This is a true life story of one Awelechukwukaumemma...which means God's Favour is greater than man's struggle.
It all started 32 years ago when she was 7months old, she lost her mom and was left alone with her Dad and step mom,
(hear her as she narrates her story of life with tears of the past memories ,from her own mouth as a true child of destiny whom our God has always favoured for unknown reasons ) . I was left to struggle and survive on my own while growing up, it was all hell. There was no punishment, no amount of beating I did not receive for making innocent childish mistakes like notashing the dishes well, not sweeping the floor well, fetching water on time etc.
My young virgina became very used to bearing the pain of HOT PEPPER cos pepper was always applied to it on regular bases and I will be tied up like an armed robber and abandoned in the bathroom or toilet for as long as my step mom wishes just because I made silly, innocent mistake. I will be starved #omg# on one occasion our neighbours child caught me eating the food our dog remained , he ran to his mom and told her, so from there the woman started hiding out food for me. My sisters and brothers , I suffered dearly from Physical, emotional, mental, psychological Abuse. I grow up hating myself, my circumstances everyone and everything. But I never ever gave up on my struggle to survive it all even as a very little child. She strongly opposed me going to a federal government school even though I passed excellently but Dad didn't listen to her objections. I want to the boarding house and that place became a heaven on earth for me. I hated holidays.

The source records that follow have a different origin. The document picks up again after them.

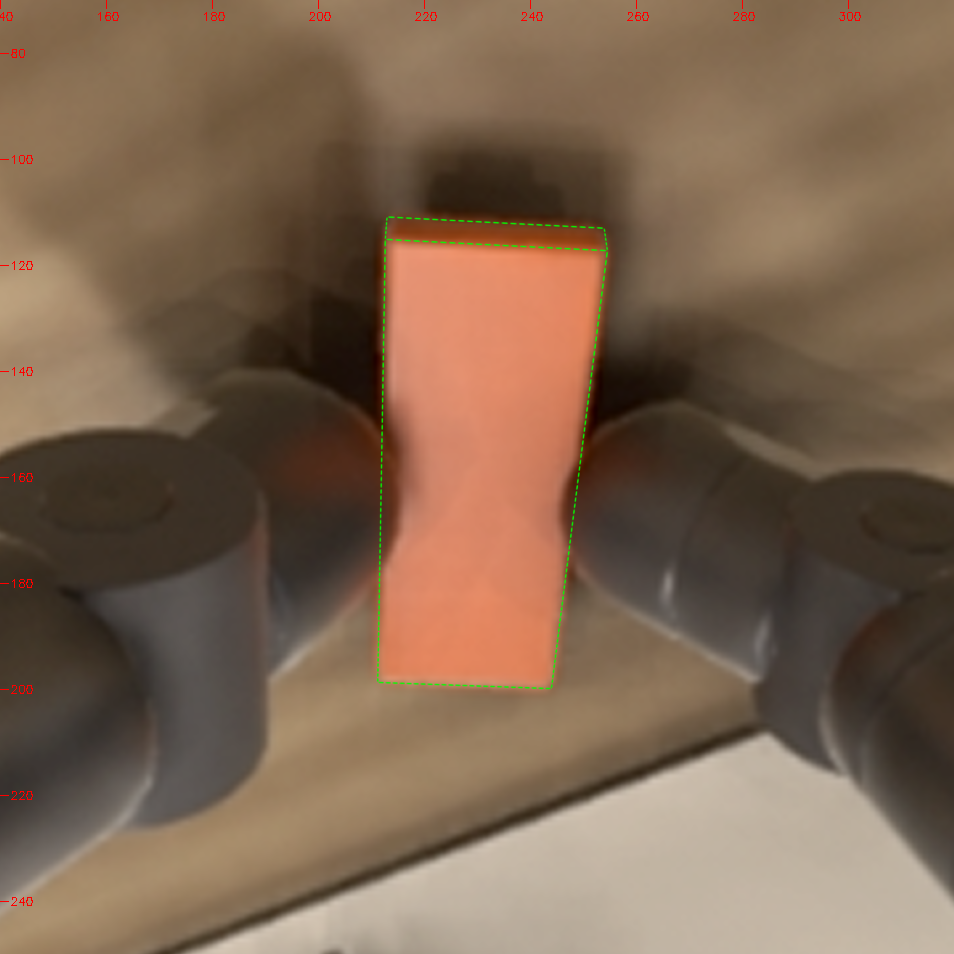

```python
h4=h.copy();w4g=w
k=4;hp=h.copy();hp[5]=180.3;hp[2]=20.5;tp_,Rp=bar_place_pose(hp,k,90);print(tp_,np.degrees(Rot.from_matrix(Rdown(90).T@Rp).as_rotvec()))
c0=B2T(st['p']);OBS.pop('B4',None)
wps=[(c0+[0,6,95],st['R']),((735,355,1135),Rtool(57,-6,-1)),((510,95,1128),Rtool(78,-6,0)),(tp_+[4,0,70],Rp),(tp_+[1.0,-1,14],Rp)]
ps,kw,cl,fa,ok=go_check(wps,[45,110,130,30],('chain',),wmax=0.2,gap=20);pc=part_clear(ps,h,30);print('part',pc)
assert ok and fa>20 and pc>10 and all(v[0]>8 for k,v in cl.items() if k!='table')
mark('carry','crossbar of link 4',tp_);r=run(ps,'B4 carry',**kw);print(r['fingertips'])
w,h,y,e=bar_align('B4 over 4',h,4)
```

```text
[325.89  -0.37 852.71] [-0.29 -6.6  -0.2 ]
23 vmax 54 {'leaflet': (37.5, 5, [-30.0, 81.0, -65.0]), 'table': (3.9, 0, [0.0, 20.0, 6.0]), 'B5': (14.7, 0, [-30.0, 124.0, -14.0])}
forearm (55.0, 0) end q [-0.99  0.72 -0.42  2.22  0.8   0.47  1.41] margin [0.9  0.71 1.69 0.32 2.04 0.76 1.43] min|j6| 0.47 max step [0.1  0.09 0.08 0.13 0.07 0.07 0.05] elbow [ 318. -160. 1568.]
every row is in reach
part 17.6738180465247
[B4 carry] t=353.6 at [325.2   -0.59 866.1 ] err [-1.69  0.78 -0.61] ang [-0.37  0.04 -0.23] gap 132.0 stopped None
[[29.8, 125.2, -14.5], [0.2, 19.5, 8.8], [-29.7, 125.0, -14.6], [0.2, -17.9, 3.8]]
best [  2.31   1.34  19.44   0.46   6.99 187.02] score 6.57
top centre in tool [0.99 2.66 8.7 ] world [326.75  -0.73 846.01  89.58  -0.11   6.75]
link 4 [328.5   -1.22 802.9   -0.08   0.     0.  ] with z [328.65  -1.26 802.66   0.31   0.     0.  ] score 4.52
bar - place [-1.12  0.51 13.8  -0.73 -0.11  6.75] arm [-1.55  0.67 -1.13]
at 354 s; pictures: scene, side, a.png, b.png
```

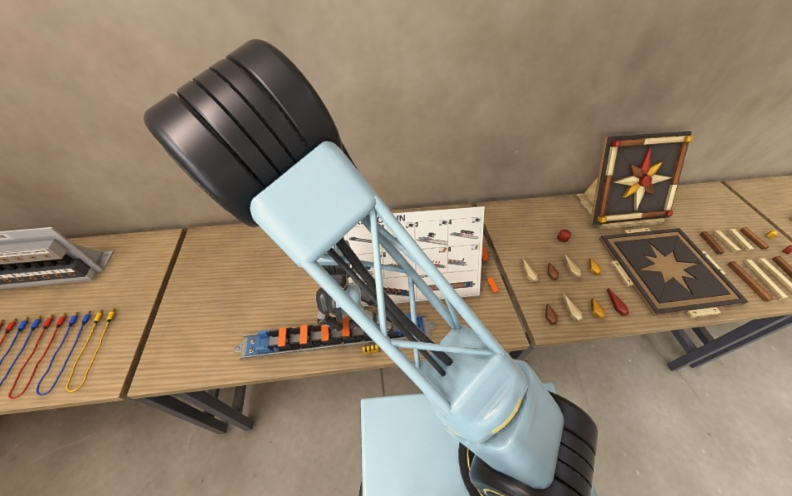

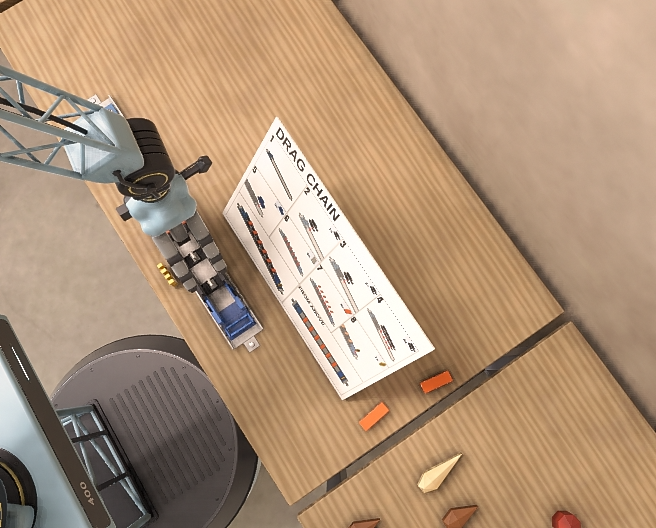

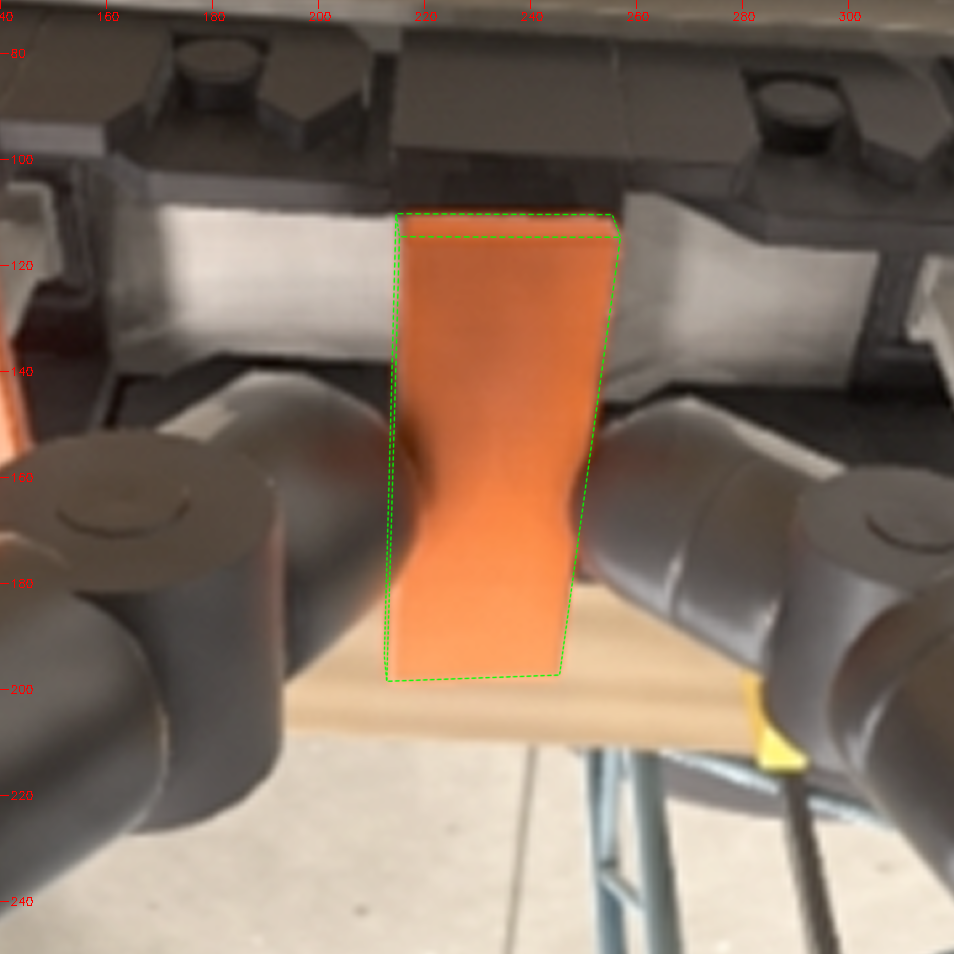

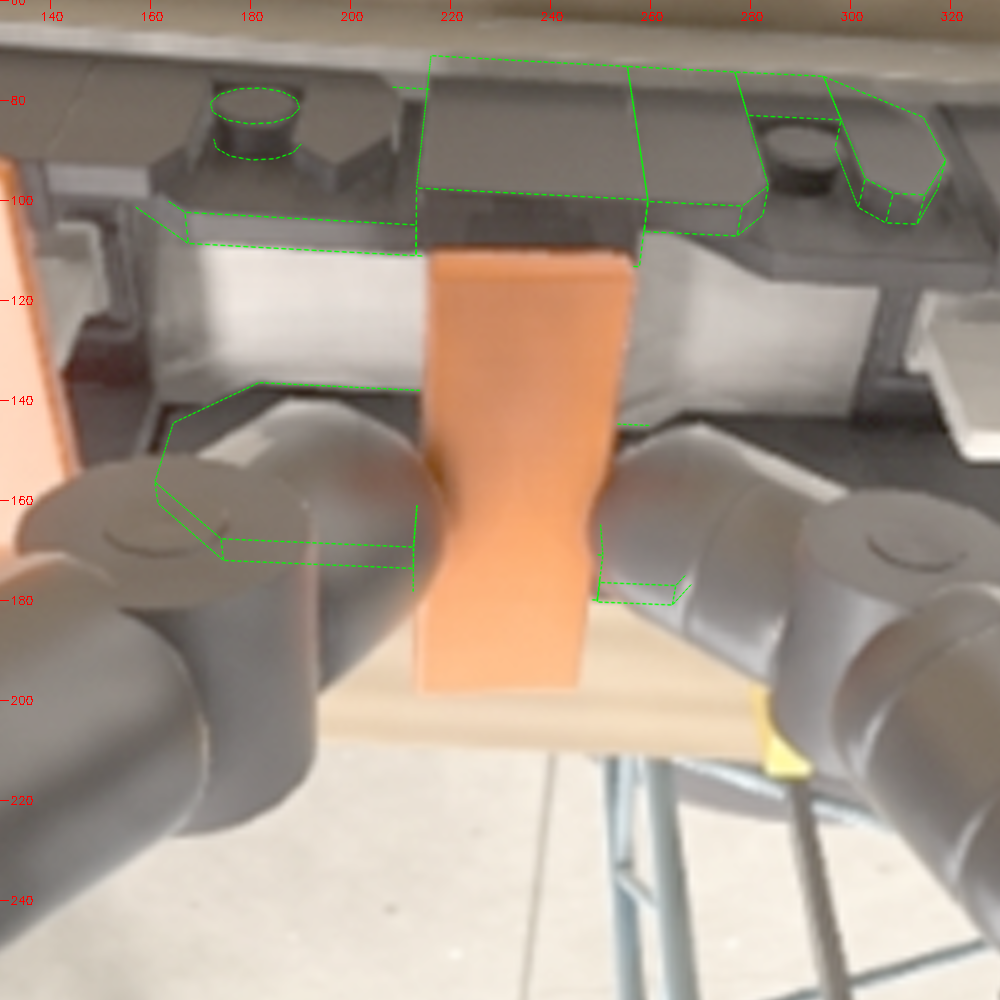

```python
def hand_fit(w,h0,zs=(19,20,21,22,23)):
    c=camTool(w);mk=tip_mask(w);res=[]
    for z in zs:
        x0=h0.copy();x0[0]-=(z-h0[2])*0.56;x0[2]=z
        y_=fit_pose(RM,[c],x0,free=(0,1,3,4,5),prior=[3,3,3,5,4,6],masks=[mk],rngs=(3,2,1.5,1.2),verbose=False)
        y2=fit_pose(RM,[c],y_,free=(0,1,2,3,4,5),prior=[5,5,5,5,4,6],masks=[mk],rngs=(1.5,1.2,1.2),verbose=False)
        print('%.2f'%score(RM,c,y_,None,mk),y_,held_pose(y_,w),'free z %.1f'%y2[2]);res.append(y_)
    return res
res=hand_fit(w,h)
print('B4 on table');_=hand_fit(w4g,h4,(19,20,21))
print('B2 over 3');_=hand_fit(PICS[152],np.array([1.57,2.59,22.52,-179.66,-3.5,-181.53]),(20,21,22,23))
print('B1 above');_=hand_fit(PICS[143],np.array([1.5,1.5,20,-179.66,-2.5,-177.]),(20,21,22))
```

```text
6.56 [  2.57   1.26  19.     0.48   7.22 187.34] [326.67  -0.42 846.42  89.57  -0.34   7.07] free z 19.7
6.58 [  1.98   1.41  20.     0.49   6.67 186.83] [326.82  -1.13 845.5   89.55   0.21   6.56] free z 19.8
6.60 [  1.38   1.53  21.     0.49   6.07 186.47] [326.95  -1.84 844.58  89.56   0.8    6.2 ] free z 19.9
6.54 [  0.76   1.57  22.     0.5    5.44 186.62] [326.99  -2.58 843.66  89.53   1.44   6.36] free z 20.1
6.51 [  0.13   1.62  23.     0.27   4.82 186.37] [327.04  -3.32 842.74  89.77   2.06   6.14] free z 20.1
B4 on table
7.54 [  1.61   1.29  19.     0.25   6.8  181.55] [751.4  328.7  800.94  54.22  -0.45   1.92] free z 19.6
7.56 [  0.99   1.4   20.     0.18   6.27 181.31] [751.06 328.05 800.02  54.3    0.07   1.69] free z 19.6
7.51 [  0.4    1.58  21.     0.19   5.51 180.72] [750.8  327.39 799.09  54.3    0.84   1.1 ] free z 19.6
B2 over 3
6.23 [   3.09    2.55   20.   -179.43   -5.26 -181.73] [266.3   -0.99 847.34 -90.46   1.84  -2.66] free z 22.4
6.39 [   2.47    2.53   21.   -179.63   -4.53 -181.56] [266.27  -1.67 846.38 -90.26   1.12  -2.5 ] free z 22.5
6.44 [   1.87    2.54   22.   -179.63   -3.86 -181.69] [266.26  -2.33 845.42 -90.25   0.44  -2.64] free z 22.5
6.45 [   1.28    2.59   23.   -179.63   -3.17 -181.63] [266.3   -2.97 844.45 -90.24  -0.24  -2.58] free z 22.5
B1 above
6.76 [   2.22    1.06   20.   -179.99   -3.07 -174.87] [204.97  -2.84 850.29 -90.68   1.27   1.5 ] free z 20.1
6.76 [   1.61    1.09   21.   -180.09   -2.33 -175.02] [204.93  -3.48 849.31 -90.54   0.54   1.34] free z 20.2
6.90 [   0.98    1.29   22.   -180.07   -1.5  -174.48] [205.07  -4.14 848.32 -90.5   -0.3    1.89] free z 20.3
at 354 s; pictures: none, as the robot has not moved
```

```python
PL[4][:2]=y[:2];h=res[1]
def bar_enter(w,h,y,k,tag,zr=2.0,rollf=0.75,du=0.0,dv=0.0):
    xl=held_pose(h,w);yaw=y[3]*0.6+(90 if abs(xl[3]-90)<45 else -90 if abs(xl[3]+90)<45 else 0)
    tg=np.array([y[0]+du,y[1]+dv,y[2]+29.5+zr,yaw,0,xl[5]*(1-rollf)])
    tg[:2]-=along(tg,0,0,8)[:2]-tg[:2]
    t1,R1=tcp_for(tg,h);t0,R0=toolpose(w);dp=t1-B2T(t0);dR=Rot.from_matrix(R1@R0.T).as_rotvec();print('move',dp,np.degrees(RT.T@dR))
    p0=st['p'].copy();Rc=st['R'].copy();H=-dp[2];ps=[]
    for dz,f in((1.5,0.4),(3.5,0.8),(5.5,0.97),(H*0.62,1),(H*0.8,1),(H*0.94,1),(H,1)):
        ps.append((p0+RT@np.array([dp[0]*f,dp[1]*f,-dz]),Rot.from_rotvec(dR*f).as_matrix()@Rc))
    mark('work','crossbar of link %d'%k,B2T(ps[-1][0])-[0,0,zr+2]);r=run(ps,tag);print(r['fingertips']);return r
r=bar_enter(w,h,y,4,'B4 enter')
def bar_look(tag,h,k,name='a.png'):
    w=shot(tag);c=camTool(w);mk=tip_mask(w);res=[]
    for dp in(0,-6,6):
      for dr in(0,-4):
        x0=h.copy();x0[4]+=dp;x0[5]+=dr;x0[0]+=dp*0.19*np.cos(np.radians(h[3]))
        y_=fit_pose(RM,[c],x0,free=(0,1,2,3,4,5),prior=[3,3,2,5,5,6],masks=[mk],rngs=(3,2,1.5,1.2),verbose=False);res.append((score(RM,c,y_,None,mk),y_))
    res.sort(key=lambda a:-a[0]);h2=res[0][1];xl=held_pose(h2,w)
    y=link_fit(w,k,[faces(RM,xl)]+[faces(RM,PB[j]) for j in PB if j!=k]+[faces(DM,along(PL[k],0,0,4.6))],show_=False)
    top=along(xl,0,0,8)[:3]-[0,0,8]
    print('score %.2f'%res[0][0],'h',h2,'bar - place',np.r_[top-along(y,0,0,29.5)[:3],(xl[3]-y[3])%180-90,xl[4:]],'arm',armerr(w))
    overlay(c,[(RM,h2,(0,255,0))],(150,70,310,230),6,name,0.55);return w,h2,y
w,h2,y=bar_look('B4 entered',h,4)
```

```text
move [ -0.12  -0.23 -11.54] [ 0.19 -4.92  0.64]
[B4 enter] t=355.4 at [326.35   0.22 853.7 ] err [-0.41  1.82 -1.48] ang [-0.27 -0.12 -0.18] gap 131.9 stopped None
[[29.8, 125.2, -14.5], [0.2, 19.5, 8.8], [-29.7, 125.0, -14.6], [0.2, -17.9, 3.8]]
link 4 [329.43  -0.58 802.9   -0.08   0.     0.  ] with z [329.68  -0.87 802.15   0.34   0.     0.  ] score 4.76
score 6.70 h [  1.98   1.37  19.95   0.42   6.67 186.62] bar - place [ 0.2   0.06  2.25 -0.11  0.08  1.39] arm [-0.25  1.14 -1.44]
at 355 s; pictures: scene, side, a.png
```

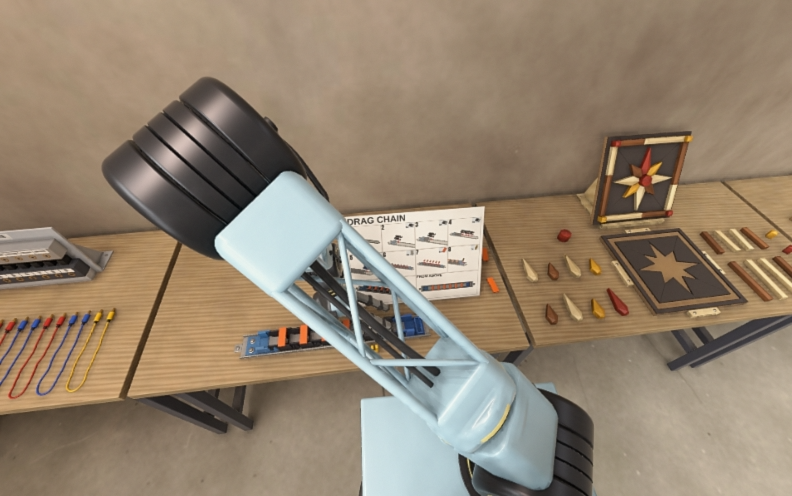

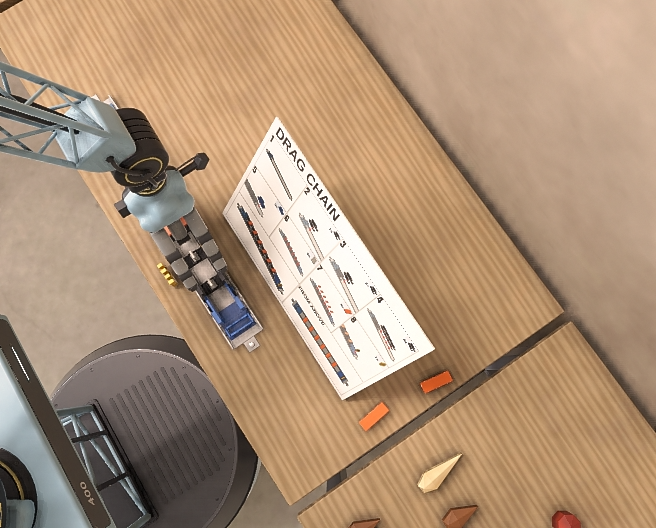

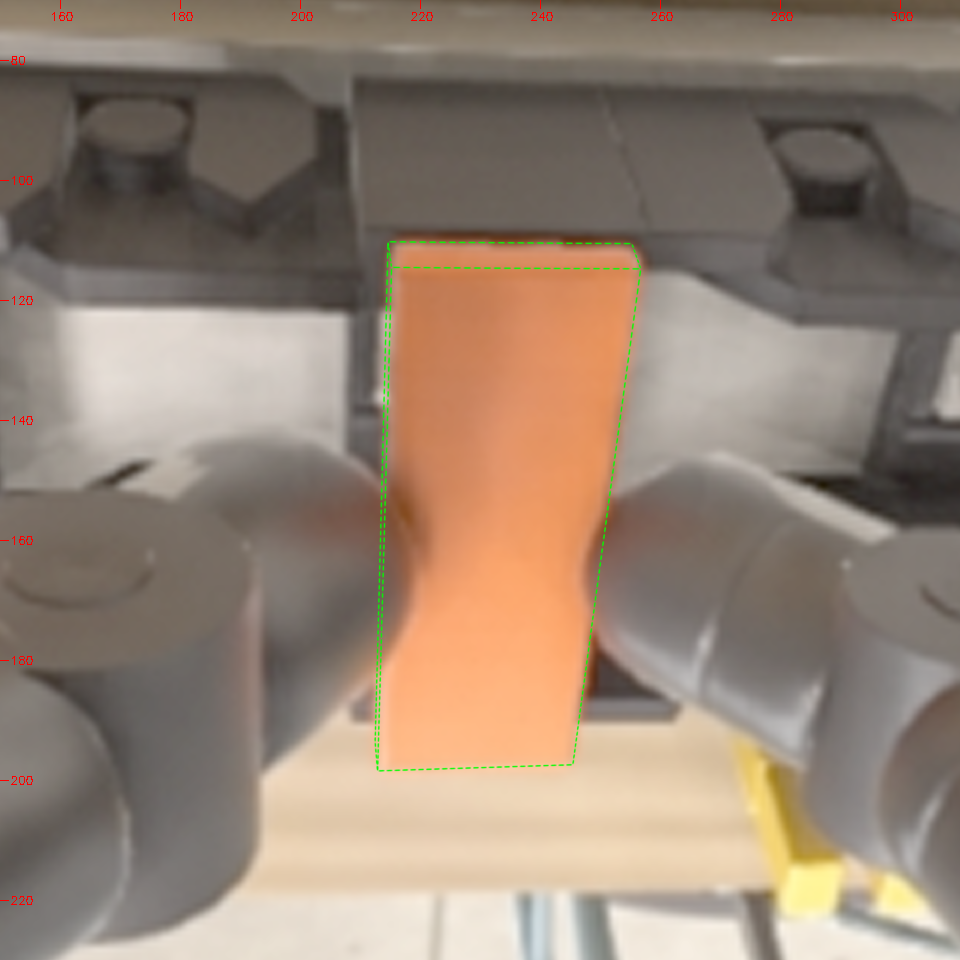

Immediatly after i finished from secondary school i passed my first jamb and got admmitted to study law but just then she was attacked with stroke. I had to ignore my first admission to study law so as to cater for her as she was staying in one thick village for her traditional treatment and her kids were over pampered and nobody will be able to cook, wash, and bath her. I still remember my Dad's face wen he call me into his room and told me about taking her to the village for her treatment and that the problem now is who will stay with her cos she can't even seat up right and I also just gained admission to the university. Without even thinking twice I gladly said I will go and stay with her until she's well. Dad looked at me very surprised and asked Y? I told him no matter what she has done to me she remains the mother I know and I she has made me the person I am today. He almost broke down in tears. Even while i was looking after her she kept abusing me saying I'm the cause of her situation that she had BP Immediatly she learnt that my Dad got my mom pregnant and it was that BP that has developed to this stroke she's suffering now. #Imaginethat# anyway i never gave up on her i stood by her nurturing her until she could walk again and talk well. When she became well Jamb started Jamming me cos i couldn't pass the law cut off point anymore. That was how i went to study accounting it was in my final year in accounting that i decided to just write another jamb and behold i made it. Meanwhile her marriage with Dad had ended and i was always going to visit her in her fathers house where she was, i will even buy her things she likes with the little money i saved up. Each time i come to see her she cries and cries and cries begging me to forgive her that she she can't stand my kindness. She suffered from stroke again and was rushed to the hospital (then I was in 200level law) I was there with her and she asked for her own daughter who was busy clubbing with friends in lagos. I told her daughter to rush down the next day cos mom may not make it this time. Mom died in my hands as I was feeding her but b4 she died she asked for her daughter again but she absent. Mom had tears in her eyes as she said to me "in life we don't know who will Bury us so the best we can do to be kind to everyone, Awele thank you God bless you" then she gave up the ghost. Her daughter came In 15mins after her mom died. That days experience has not left me till now.
My Dear sisters my Story long abeg....let's call this one Episode 1.
As I'm about to mark my 32nd birthday I look back to where I'm coming from and all I can say is THANK YOU GOD FOR NEVER GIVING UP ON ME. THANK YOU GOD FOR BLESSING ME WITH A WONDERFUL HUSBAND, LOVELY KIDS, LOYAL AND FAITHFUL FRIENDS. I love you all. May God bless you all.